Series background & context
The Diagnosis Murder novels are classic TV-style mysteries in book form, written as original cases for fans of the show and for readers who just want a clean, clue-driven whodunit. They follow Dr. Mark Sloan, a physician with a habit of noticing what other people miss, and his son Steve Sloan, a detective who keeps getting pulled into crimes that land uncomfortably close to the hospital.
Mark isn’t a cop and he isn’t trying to be. He’s a doctor who asks one extra question, then another, until the official story starts to wobble. Steve brings the badge, the interviews, and the pressure of a real investigation, which makes their partnership feel both warm and tense, like a family dinner that turns into a debate.
These books keep the show’s cozy, puzzle-forward vibe. The violence stays off-page more often than not, the focus is on motives and alibis, and the clues usually have a medical twist, a diagnosis that doesn’t add up, a treatment that raises questions, a patient history that turns into a secret. Even when the case pushes outside the hospital, the medical world stays central.
The fun of the series is the mix of worlds. Mark’s hospital life puts him near victims, suspects, and evidence, while Steve handles the official police work. That gives the stories a steady rhythm: hospital conversations, street-level interviews, then the moment when Mark spots the detail that makes the whole timeline click. They read like tight episodes, with a clear setup, a string of complications, and a satisfying explanation at the end.
Even though each book has its own case, the tone is consistent. You get Los Angeles settings, a familiar cast, and plenty of small moments that feel like scenes written for a camera, the banter, the side characters, and the way a clue can hide in plain sight.

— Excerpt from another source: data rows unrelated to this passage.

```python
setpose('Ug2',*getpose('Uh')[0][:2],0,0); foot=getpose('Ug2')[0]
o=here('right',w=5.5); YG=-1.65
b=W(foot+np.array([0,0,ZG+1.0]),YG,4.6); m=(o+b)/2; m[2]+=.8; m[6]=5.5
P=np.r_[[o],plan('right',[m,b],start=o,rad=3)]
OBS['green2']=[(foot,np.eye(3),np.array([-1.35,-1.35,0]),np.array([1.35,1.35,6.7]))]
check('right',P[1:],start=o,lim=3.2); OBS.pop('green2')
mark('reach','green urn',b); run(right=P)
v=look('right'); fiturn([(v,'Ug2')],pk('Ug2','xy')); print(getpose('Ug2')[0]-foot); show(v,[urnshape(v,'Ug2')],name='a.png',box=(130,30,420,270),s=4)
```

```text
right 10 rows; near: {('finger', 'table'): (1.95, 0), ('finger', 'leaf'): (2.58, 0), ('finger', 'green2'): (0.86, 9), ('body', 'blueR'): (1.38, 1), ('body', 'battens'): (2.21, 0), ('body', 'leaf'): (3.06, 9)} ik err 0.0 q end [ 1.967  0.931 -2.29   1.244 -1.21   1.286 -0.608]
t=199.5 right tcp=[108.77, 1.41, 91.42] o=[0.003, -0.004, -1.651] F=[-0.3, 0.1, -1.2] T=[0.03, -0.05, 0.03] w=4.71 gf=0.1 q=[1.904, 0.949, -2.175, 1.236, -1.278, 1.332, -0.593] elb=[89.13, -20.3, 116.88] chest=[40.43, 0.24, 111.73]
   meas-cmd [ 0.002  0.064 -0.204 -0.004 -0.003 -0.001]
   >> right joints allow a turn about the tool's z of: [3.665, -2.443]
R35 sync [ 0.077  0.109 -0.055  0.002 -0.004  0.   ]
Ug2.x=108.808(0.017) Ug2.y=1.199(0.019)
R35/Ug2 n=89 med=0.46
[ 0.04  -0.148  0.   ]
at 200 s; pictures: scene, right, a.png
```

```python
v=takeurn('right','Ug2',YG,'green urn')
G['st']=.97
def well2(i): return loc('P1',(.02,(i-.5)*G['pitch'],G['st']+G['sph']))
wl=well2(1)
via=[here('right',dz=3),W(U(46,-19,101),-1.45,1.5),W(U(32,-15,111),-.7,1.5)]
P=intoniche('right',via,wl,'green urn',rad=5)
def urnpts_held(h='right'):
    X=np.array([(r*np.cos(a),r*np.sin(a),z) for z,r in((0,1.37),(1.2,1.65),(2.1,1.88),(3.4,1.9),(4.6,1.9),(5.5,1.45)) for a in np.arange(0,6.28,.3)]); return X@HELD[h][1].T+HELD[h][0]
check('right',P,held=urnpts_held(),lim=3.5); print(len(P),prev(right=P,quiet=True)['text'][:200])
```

For a reading order, starting with The Silent Partner makes sense, then continuing through The Death Merchant, The Shooting Script, The Waking Nightmare, and the later entries. They’re written to be approachable for new readers, so you can also pick one based on the title and jump in without feeling lost.
If you like mysteries that balance crime and medicine without going overly graphic, this series is a good fit. It’s comfort reading for people who want a clever case, a personable investigator, and a world that always comes back to the question: what really happened, and who wanted it covered up?